By Callan Boys
Food writers love junk food. If you meet one of us who says they never touch it, they're either lying or not very good at their job. Like graphic designers who turn their nose up at Comic Sans. What font are you using for your kid's birthday invitations? Akzidenz-Grotesk Neue?
There's a time and place for everything and when you spend most of your nights eating fermented bunyip and swan hearts, it's a treat to sit in front of the telly with takeaway and tune out.
My junk food of choice is dirty cold pizza. One that's spent a night in the fridge to understand its place in life. A cold spell intensifies the pizza's umami-ness. It gives more power to the wallops of fat and salt. The crust becomes sweeter and sauce becomes sharper. Cold pizza leaves the hot stuff for dead.
But there are rules.
It has to be cheap and nasty. Naples-style margheritas are brilliant bubbling hot from the oven. A tricolore of mozzarella, tomato and basil lapping the puffball crust. But they're flaccid rubbish the next day. Like sugo-dipped bunting left out in the rain.
It needs to be hangover-curing shame pizza. The kind of pizza for eating in bed with the curtains closed like the monster you are. I'm talking Domino's, Pizza Hut and, let's be honest, Crust.
Pepperoni and Hawaiian pizzas deliver optimum deliciousness the morning after. Cold cheese pizza is fine if you're in a pinch, but lacks the salt lick of cured meat. Supreme will serve you well warm, but its slimy mushroom the next day will not. And those "meat lovers" pizzas – the ones topped with half a Coles' deli and consumed by jet-ski enthusiasts – should be avoided at all times and temperatures. Especially when there's chicken involved. Chicken on a pizza is filthy.

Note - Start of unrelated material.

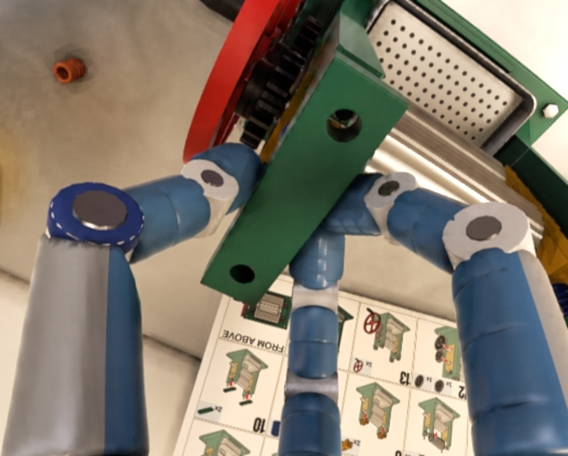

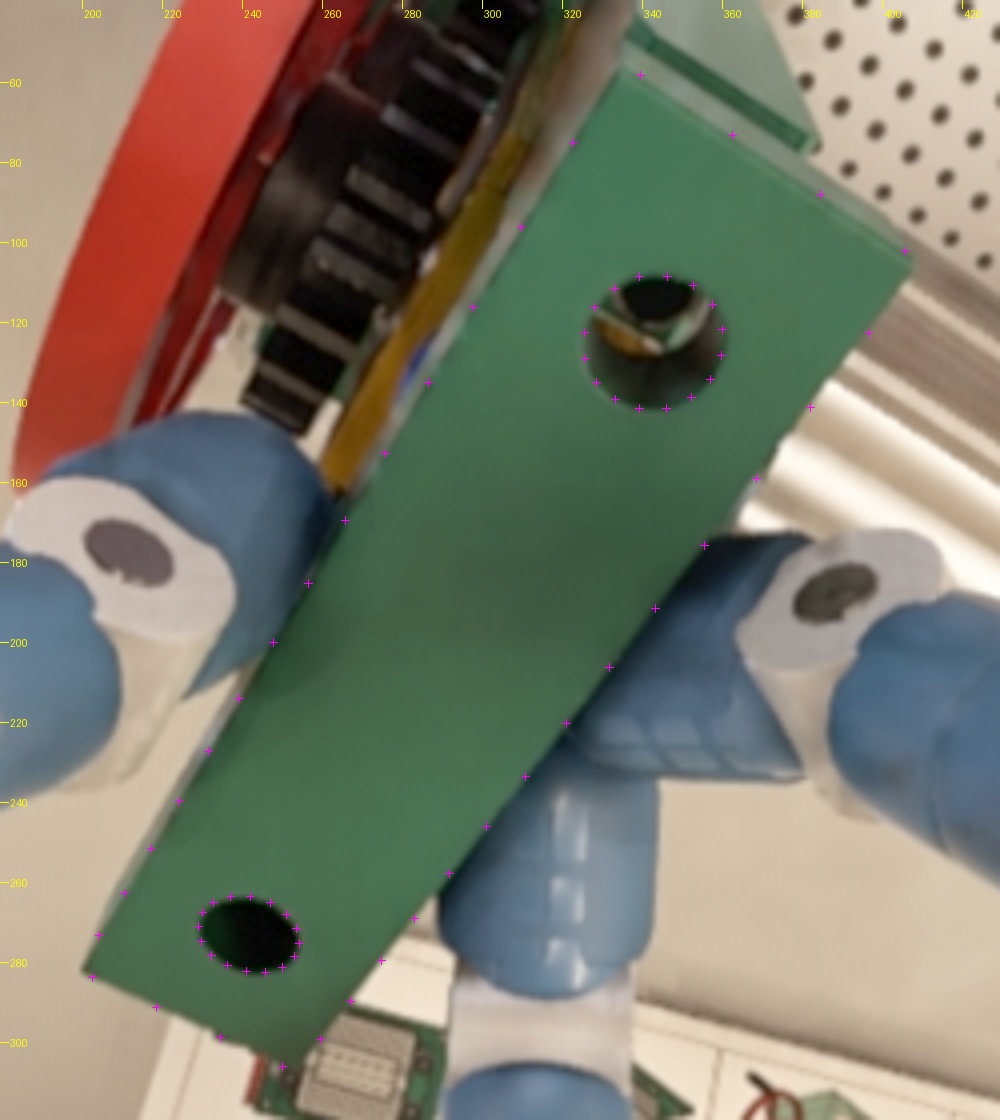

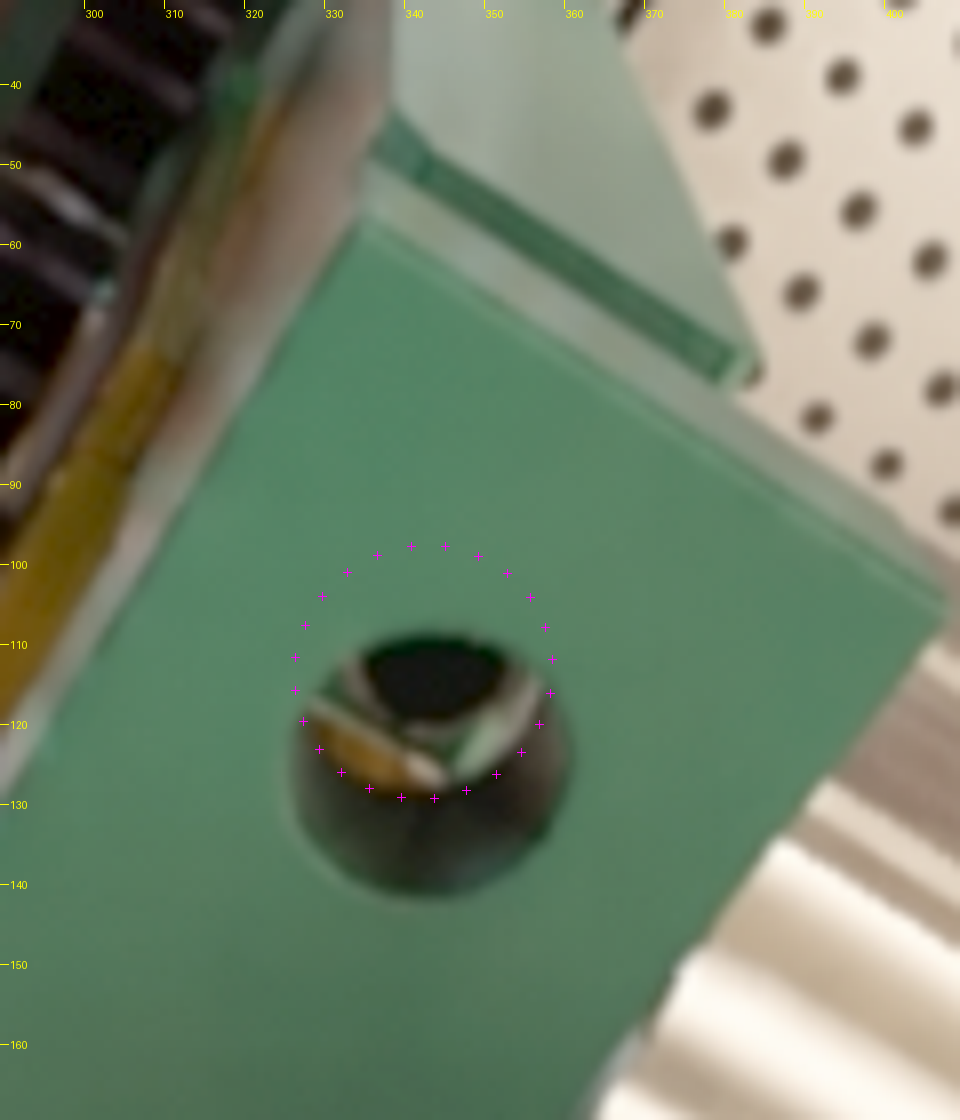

Next-day pizza should never be microwaved either. It goes from a tasty cold treat to hot floppy mess in 15 seconds. Hell, I don't even own a microwave. (And, yes, I'm aware this is one of those things only said by privileged white people and residents of developing nations. Like "I walk eight kilometres to work every morning" and "for two days each week I only eat celery.")
If you absolutely must warm your slice – and I beg you not to – tip the toaster on its side and create a makeshift grill. Actually, probably don't. No, definitely don't. There is no way that doesn't end in a house fire. Act like a food writer and eat that bad boy cold in bed.